Monday, June 30, 2008

Surprised by Colbert

I just saw on Ben Witherington's blog that Anglican bishop, New Testament scholar N.T. Wright - one of my favorite theological conservatives - was a guest on the Colbert Report on June 19.

I'm not quite convinced the segment "worked," but it was certainly interesting. And, of course, I'm all for theology being discussed anywhere, especially on a comedy show. So, here's video of that appearance, with Wright and Cobert discussing the bishop's new book, Surprised by Hope, shamelessly stolen from Comedy Central:

Thursday, June 26, 2008

Fun on the Internets

Cracked's take on II Kings 13:20-21:

Adventures in Parenting

Adam just issued a bold, albeit unusual, proclamation:

I DON'T WANT TO HAVE FUN!!!

OK, buddy. I wouldn't dream of making you.

Monday, June 23, 2008

Offline

I'll be out of town for a family reunion until late Wednesday night or early Thursday morning. I don't know if I'll have Internet access.

When I get back I'll catch up on comment moderation, and should have a new post or two.

Saturday, June 21, 2008

Clowns at a Funeral

Sami, Adam and I went to a funeral this afternoon, for our good friend Harold, a clown. He died in his sleep last week. At the funeral, in the sanctuary of our downtown church, other clowns kept trickling into the service to pay their respects to their departed friend.
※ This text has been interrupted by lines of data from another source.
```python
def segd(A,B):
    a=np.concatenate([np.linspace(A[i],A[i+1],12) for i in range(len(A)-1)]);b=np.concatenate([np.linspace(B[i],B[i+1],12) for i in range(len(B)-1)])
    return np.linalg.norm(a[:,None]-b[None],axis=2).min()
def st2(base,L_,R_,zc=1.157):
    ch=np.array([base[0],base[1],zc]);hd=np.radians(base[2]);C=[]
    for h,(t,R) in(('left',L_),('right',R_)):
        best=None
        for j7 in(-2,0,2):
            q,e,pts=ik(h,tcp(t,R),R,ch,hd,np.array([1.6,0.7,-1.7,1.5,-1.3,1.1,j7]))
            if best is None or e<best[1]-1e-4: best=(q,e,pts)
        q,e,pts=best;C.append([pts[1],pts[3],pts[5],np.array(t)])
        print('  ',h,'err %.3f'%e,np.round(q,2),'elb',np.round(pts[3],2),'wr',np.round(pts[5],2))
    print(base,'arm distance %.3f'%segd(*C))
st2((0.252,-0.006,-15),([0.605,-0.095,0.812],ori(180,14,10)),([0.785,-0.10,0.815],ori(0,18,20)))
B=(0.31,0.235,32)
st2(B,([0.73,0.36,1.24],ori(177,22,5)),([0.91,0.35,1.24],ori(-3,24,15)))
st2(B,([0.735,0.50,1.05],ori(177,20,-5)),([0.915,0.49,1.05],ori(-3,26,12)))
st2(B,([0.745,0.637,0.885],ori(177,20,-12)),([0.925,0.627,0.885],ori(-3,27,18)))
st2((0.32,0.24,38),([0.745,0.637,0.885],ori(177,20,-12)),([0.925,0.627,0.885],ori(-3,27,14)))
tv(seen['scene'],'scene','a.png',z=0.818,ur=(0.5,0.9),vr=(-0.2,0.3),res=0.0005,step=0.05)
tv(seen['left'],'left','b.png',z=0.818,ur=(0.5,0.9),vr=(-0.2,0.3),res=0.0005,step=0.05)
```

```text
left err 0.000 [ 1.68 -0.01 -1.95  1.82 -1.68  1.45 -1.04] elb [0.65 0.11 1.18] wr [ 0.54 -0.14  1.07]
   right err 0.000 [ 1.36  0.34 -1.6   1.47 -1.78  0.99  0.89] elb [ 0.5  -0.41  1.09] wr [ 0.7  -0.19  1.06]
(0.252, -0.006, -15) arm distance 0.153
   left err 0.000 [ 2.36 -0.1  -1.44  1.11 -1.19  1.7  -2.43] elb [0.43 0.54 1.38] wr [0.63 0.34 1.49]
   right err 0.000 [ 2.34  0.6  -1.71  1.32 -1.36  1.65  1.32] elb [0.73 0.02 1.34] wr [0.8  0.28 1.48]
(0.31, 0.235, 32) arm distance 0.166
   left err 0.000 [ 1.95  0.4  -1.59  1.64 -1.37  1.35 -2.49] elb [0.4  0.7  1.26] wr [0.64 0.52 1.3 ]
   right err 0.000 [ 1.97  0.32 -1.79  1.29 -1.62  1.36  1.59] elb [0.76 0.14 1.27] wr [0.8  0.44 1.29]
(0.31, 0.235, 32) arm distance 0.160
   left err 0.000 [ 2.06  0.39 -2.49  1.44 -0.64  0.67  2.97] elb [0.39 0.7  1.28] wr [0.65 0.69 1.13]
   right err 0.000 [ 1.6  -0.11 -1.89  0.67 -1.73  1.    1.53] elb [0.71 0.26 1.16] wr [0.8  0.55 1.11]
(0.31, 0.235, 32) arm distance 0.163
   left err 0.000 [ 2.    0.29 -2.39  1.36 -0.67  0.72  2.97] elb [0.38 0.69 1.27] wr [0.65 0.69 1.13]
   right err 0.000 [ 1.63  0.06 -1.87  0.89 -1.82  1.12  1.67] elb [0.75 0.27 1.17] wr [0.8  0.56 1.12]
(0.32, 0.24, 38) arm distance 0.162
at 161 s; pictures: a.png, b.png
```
The sight of these clowns - most of whom were in costume - so jolted and delighted me that I started scribbling this free-verse poem on the back of the bulletin:

I saw clowns at a funeral this afternoon.
Four of them.
Sitting right up front, in the center
of the church's front pew,
their cartoonish figures cutting through the would-be melancholy of grief.
Purple clouds of hair.
Plaid shirts.
Bold, orange suspenders.
Red hats, sparkling like Dorothy's ruby slippers.
The pastor couldn't look at them;
she kept staring at the ceiling
biting her bottom lip,
choking back giggles.
The image of those clowns among the mourners stood out
like the opening line of a Lyle Lovett song:
I went to a funeral, and Lord it made me happy...

I saw clowns at a funeral this afternoon.

Thursday, June 19, 2008

To Catch a Troll

An individual who has previously remained nameless here, has been trolling and leaving nasty comments, necessitating my implementation of comment moderation.

In the spirit of Keith Olbermann's Worst Persons bit, I'm posting here a comment left this afternoon by this individual, who blogs under the name Jack:

You are, of course, an ignorant little cry baby. I see why you can't find a job.

That is the last comment of Jack's that will ever appear on this blog, and it stands as one of many examples of why he has been banned here.

Jack: Don't look now, but your character is showing. You are today's Worst Person in the Blogosphere, and exhibit number 3,438,942 in the case for the need for comment moderation, and some basic civility.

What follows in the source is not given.